A Development and Analysis Pipeline for MicroRNA Biomarker Signatures in Molecular Diagnostics Based on Circulating EVs

A Development and Analysis Pipeline for MicroRNA Biomarker Signatures in Molecular Diagnostics Based on Circulating EVs

Abstract
Extracellular vesicles (EVs) circulate in body liquids and are involved in the intercellular communication. They have significant regulative functions in almost any physiological or pathological process.
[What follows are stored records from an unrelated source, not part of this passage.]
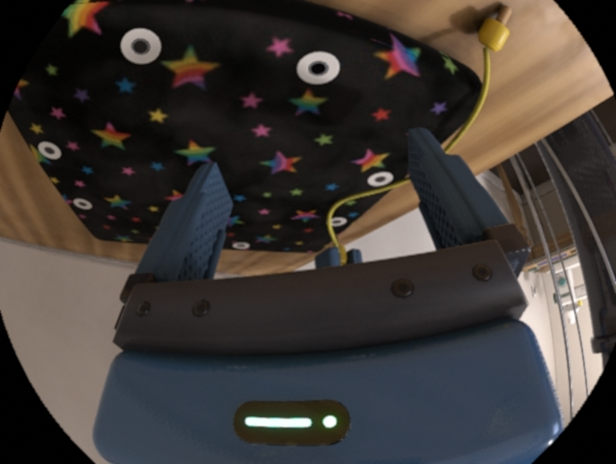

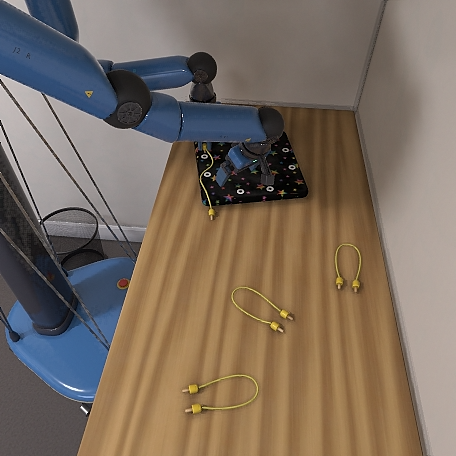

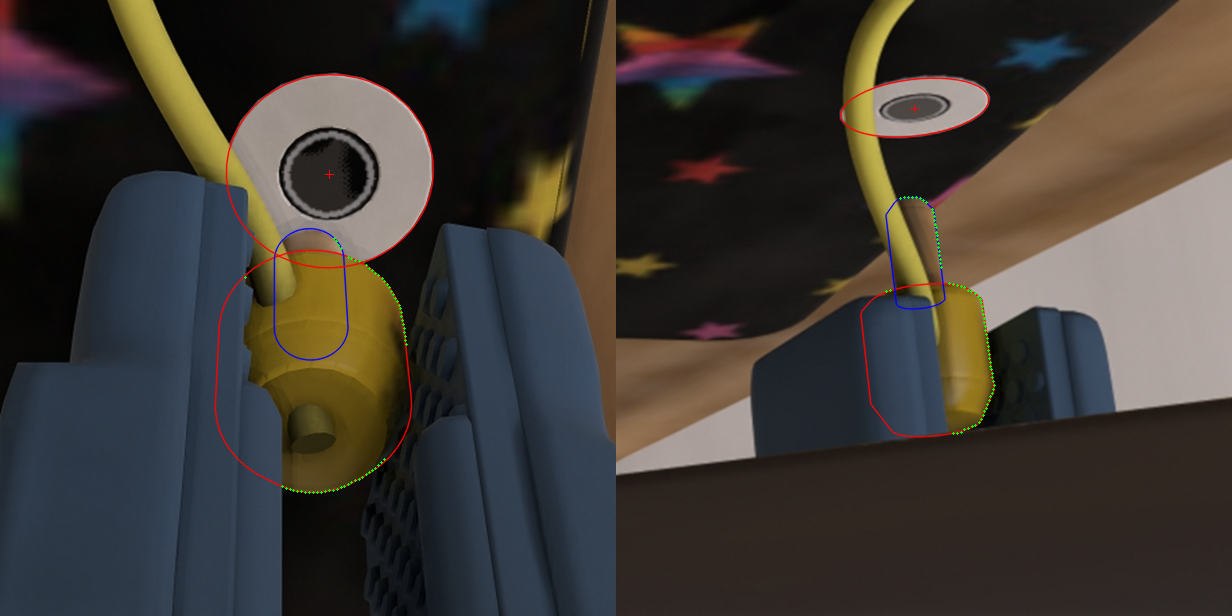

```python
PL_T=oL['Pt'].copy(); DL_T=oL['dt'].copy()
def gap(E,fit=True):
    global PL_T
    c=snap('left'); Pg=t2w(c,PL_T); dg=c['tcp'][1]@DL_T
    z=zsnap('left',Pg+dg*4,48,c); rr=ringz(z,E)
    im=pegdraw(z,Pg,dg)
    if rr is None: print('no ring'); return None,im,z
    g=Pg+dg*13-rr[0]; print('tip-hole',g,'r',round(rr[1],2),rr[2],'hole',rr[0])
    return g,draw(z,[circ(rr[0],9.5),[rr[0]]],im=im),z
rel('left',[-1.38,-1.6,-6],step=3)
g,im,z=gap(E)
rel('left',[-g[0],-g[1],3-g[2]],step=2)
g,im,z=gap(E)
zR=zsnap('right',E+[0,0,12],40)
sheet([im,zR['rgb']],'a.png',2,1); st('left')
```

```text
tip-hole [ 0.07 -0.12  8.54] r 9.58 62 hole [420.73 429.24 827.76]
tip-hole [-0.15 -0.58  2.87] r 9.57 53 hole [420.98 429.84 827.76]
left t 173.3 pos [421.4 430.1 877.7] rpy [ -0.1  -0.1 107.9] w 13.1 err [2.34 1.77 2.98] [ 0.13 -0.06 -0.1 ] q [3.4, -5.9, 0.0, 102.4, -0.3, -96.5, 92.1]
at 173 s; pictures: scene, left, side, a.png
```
Especially exosome-like small EVs have gained huge scientific and clinical interests because of their specific microRNA biomarker signature and hence potential in clinical and molecular diagnostics.
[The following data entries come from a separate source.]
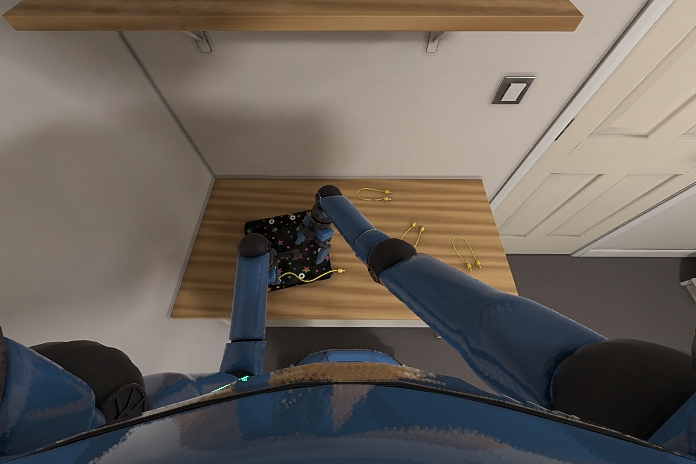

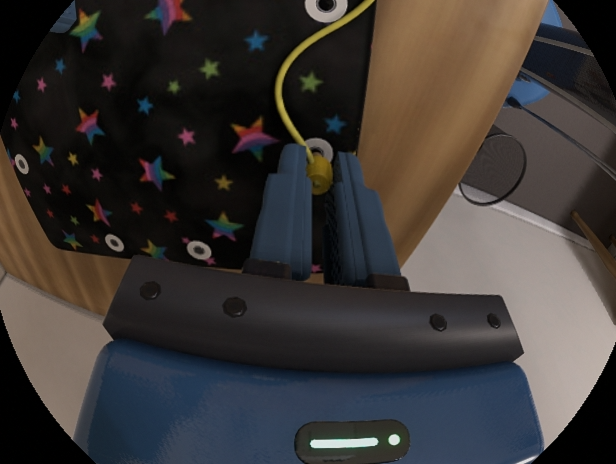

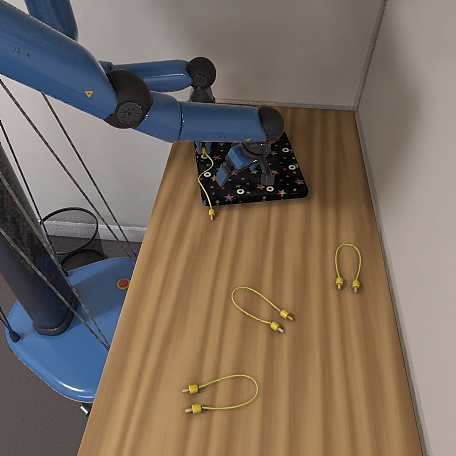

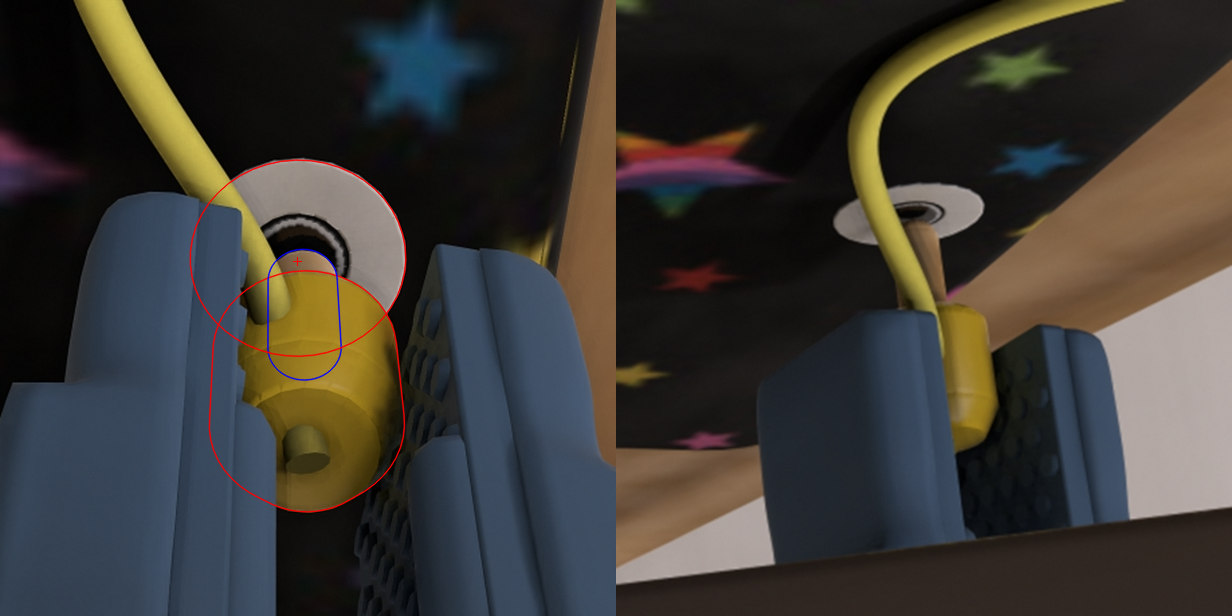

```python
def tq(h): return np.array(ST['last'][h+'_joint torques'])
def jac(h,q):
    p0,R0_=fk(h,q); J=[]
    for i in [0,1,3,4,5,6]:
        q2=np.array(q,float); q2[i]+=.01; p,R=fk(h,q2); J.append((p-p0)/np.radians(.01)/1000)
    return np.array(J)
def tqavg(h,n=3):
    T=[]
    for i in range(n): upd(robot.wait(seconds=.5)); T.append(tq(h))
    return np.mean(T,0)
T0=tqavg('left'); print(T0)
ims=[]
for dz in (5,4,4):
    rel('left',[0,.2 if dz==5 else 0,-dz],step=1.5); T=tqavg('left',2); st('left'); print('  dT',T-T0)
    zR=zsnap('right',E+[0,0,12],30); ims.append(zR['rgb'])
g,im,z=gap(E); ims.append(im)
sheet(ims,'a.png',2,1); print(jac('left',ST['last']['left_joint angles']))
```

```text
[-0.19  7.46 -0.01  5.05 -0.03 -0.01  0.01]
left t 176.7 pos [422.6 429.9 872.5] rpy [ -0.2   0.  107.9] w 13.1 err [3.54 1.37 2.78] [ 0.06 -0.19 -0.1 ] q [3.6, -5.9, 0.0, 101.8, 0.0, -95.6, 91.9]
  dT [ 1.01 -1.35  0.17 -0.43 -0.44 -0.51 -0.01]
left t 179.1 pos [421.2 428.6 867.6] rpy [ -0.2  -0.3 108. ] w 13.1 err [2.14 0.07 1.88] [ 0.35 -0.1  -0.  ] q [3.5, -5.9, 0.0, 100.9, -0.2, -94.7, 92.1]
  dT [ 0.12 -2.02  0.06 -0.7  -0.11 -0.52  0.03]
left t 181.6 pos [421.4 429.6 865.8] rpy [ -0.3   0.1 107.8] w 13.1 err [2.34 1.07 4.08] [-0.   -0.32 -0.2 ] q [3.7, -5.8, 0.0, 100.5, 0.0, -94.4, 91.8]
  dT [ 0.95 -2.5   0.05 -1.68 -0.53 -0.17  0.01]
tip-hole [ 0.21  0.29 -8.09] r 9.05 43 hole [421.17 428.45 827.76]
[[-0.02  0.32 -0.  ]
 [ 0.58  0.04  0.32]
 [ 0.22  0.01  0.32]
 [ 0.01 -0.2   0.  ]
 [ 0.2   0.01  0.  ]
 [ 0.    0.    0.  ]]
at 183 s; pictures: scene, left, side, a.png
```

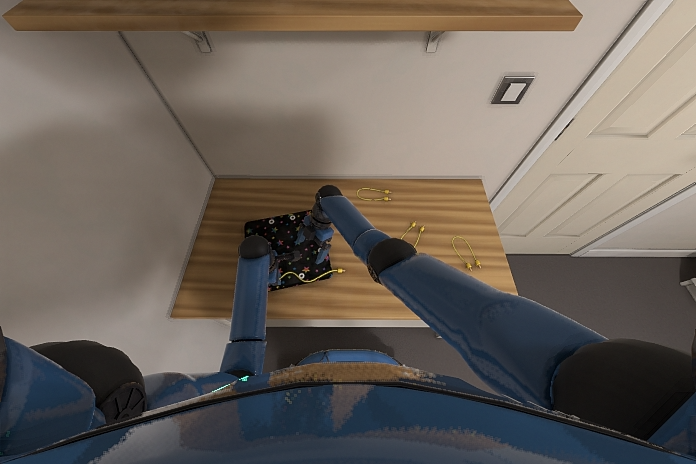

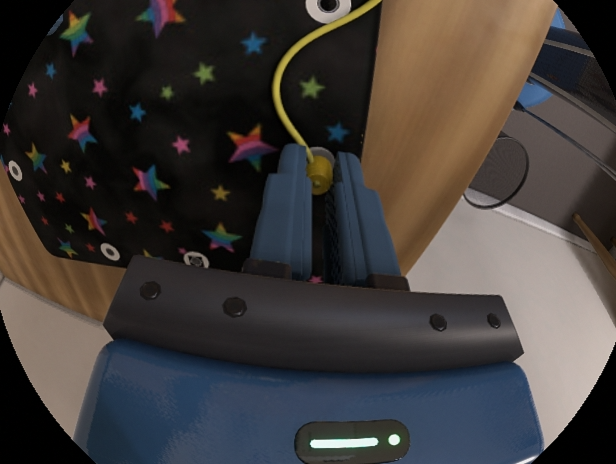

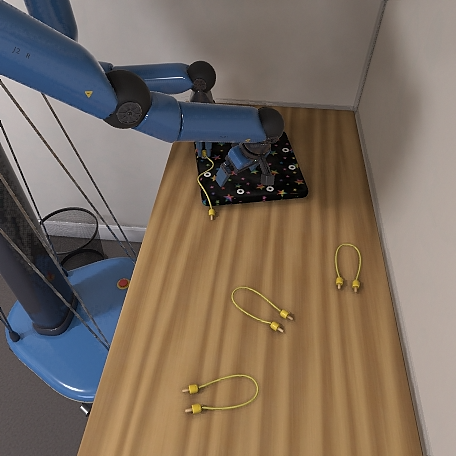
The past decade has brought about the development and commercialization of a multitude of extraction methods to isolate and purify EVs, primarily from blood liquid biopsies. The EV purity, concentration and which subpopulations are captured strongly depend on the applied EV isolation method. This determines how suitable resulting EV samples are for potential downstream applications, small-RNA sequencing, quantitative RNA measurements, and microRNA biomarker discovery. Hence, an overall transcriptomic analysis pipeline was developed, optimized and validated on various clinical patient cohorts. Applied isolation and characterization methods were benchmarked regarding their suitability for microRNA biomarker discovery as well as biological characteristics of captured EVs, according to the latest MISEV 2018 guidelines.
To deeply analyze the small-RNA deep sequencing results various self-developed bioinformatical tools were applied: (1) comprehensive small-RNA analysis pipeline (via caRNAge), (2) analysis of microRNA isoforms (via isomiRROR), (3) identification of stable microRNA references (via miREV). (4) Differential expressed microRNAs candidates were identified by various multivariate statistics (HCA, PCA, PLS-DA) to find reliable biomarkers. (5) Final goal was the development of a stable and reliable microRNA biomarker signature for an early diagnosis and a valid classification of critical ill patients with different clinical pictures.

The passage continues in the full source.